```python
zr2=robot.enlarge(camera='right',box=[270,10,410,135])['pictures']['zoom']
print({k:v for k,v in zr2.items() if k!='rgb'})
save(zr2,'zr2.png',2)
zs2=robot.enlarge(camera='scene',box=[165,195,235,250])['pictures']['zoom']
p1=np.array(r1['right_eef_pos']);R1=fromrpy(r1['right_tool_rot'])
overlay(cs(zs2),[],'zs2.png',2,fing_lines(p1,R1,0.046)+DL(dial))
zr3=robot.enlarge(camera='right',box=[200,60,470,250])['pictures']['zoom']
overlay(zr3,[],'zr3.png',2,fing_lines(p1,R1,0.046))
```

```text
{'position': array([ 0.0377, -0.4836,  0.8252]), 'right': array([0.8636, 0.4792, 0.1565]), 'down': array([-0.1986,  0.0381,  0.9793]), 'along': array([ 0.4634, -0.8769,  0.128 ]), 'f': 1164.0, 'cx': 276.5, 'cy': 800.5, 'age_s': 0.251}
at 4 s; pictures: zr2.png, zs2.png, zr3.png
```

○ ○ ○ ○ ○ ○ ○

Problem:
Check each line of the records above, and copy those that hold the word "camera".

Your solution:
zr2=robot.enlarge(camera='right',box=[270,10,410,135])['pictures']['zoom']
zs2=robot.enlarge(camera='scene',box=[165,195,235,250])['pictures']['zoom']
zr3=robot.enlarge(camera='right',box=[200,60,470,250])['pictures']['zoom']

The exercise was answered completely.